Anatomi Negara (Murray N Rothbard)
Penulis : Hengky Roboth
(Buku Anatomi Negara Murray N. Rothbard)
AKADEMOS - Dalam tulisan saya kali ini, saya akan membahas sebuah buku yang berjudul Anatomi Negara karya Murray N. Rothbar, buku ini memuat pemikiran-pemikiran Murray N. Rothbard mengenai Negara.
Murray Newton Rothbard, lahir di new york, amerika serikat, pada 2 maret 1926, dan meninggal pada 7 januari 1995. Rothbard banyak memberikan kontribusi pada perkembangan teori Anarko-Kapitalisme, Paleolibertarianisme, Revisionism Sejarah, Libertarianisme.

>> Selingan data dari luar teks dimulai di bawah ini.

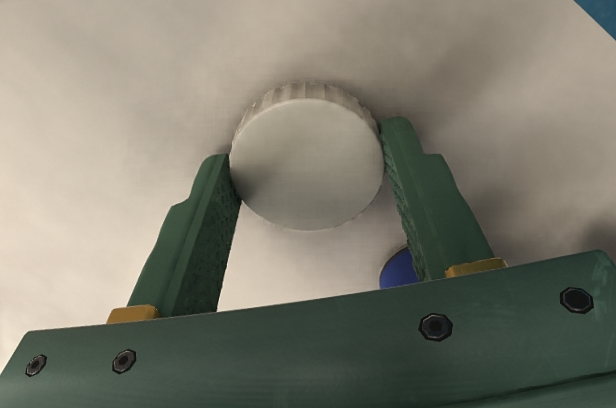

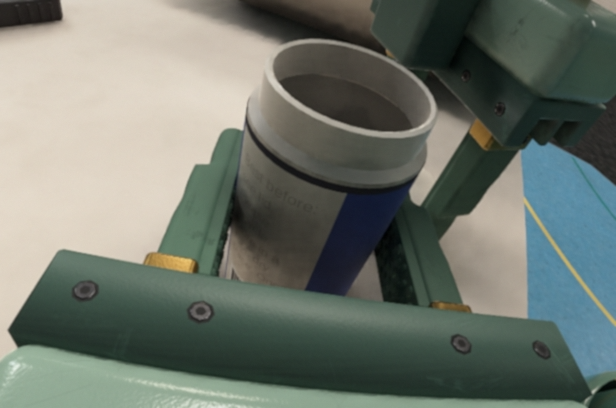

Dalam buku ini, Rothbard berusaha melihat Negara sebagai bentuk kebutuhan social manusia, sekaligus sebagai ancaman terhadap individu. Pemikiran yang diusung oleh Rothbard di kenal dengan sebutan anarko-kapitalisme (Anarco-Capitalism), yang mendasarkan tesisnya pada “watak dan hakikat manusia sebagaimana adanya”, bukan pada “bagaimana seharusnya watak dan hakikat manusia itu”.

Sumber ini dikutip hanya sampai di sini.